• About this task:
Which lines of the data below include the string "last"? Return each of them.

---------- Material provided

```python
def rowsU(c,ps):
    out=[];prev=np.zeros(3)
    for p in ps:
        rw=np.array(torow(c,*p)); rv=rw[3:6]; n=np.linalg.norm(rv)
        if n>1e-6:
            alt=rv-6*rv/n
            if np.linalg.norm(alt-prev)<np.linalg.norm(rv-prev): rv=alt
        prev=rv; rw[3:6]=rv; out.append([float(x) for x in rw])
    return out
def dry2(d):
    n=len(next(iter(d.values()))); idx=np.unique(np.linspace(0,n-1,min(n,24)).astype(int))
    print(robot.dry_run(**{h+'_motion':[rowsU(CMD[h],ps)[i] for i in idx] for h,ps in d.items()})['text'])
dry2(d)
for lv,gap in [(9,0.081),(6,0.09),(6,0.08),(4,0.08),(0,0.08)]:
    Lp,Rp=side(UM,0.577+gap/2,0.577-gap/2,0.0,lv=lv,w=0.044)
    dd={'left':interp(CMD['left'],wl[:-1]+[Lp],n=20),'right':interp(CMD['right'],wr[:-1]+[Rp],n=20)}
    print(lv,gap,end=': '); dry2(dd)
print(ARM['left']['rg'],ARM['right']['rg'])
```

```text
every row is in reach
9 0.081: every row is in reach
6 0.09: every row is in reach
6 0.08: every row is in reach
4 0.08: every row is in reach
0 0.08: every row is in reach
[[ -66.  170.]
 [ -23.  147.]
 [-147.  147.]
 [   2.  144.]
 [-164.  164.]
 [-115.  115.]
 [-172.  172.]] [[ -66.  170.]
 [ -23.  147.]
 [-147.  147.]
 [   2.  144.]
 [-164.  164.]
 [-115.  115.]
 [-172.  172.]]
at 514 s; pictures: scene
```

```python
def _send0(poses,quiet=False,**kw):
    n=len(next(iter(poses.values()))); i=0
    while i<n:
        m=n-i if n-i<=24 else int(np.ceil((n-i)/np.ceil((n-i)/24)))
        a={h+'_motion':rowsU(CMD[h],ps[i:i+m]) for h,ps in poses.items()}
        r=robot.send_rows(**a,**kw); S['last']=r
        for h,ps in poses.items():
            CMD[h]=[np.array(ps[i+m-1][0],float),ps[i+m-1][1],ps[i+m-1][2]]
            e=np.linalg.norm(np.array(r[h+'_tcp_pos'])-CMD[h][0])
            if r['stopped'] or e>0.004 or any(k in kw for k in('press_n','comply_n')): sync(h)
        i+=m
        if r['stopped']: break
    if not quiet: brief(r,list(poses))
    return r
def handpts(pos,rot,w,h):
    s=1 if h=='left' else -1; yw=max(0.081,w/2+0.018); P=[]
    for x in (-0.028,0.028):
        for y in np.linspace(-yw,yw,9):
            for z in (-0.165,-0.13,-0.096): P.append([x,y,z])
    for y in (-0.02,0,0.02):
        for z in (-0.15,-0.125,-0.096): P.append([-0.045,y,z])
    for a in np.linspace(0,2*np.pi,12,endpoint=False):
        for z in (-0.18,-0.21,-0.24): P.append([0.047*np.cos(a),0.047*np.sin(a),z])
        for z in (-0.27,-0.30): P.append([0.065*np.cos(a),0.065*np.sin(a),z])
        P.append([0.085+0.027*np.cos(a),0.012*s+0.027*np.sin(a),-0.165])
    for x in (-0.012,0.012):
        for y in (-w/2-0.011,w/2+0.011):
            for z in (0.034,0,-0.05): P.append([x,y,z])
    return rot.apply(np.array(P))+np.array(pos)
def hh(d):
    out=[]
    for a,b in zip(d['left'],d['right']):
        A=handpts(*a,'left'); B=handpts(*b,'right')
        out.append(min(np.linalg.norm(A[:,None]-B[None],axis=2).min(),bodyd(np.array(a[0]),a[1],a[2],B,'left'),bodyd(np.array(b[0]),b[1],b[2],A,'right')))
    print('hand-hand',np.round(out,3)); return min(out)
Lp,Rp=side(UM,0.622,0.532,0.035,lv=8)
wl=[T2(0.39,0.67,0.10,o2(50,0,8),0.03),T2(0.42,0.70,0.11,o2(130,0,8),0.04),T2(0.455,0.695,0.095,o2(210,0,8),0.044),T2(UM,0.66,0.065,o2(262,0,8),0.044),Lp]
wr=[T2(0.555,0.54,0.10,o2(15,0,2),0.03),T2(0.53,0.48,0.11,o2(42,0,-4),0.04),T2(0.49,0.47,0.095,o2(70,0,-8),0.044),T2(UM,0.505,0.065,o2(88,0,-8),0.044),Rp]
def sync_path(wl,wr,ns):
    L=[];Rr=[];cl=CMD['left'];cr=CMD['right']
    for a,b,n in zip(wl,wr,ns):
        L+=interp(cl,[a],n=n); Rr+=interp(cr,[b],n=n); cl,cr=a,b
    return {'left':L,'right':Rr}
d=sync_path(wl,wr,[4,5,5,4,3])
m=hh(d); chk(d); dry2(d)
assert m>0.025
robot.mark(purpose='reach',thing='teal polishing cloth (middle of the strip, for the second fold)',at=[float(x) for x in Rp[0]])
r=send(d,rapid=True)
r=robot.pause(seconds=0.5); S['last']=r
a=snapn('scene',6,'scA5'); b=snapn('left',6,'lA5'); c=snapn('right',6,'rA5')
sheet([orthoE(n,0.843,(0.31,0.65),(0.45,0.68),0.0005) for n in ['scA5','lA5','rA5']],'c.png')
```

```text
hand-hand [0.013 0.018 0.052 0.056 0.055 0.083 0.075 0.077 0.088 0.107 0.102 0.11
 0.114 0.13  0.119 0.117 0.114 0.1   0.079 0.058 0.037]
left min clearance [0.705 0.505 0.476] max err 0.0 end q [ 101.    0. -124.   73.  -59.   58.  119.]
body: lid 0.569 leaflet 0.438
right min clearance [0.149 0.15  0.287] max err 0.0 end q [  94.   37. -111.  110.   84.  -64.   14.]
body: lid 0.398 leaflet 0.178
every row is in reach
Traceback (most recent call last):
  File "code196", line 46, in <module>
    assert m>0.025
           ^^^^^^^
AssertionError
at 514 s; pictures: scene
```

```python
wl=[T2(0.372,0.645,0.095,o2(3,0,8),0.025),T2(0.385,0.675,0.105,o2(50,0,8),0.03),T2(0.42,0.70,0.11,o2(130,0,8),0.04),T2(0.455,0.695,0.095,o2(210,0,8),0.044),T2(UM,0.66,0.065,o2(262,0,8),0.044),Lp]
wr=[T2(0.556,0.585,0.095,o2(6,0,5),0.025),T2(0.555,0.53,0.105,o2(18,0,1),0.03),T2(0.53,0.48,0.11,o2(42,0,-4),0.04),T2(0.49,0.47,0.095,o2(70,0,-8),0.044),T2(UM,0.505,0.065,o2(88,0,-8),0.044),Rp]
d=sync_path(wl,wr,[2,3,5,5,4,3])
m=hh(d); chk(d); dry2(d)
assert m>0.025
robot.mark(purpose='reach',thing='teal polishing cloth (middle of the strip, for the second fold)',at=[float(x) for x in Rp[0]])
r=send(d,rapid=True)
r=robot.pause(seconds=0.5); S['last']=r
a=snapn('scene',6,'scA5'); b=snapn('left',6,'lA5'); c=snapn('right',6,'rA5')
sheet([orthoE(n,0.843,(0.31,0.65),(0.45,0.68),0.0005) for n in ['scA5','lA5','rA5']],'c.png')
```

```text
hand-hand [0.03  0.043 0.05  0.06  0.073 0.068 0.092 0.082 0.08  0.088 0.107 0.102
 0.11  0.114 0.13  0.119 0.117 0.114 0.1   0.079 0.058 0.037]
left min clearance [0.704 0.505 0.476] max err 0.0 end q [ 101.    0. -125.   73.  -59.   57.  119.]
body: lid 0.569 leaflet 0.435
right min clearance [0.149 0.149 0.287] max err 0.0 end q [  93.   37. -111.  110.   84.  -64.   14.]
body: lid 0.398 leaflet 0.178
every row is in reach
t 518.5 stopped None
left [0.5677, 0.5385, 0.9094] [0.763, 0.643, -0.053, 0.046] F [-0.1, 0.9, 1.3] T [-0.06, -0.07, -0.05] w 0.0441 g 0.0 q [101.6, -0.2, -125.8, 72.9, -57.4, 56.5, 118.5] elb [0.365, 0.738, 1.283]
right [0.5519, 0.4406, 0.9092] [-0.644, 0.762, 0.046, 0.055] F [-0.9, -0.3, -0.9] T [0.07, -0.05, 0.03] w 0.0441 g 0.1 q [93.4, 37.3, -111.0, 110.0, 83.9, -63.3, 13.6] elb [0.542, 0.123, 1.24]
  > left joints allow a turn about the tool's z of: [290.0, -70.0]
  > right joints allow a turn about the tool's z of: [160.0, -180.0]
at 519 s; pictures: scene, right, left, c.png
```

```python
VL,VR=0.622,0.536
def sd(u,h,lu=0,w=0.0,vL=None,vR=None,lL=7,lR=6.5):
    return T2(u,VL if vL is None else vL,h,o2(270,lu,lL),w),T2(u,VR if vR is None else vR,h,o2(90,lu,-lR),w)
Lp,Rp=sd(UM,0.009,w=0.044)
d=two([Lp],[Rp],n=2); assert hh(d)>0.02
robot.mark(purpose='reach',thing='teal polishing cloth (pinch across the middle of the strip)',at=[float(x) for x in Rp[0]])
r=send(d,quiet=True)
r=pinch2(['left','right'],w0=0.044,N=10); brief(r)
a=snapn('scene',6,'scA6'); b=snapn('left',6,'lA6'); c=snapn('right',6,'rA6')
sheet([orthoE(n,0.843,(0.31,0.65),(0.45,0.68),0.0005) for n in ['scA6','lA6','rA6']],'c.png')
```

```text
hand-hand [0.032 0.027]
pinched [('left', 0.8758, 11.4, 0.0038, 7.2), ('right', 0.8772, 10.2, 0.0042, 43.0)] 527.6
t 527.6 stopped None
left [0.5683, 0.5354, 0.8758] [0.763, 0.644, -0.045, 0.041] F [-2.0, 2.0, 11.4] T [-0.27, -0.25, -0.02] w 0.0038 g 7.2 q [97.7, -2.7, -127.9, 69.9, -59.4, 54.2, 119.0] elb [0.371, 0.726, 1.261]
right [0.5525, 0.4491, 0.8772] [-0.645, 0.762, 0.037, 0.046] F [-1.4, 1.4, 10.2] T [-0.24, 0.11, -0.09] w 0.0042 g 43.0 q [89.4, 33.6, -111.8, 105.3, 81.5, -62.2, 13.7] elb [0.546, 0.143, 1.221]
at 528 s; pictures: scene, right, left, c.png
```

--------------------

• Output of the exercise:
        r=robot.send_rows(**a,**kw); S['last']=r
r=robot.pause(seconds=0.5); S['last']=r
Traceback (most recent call last):
r=robot.pause(seconds=0.5); S['last']=r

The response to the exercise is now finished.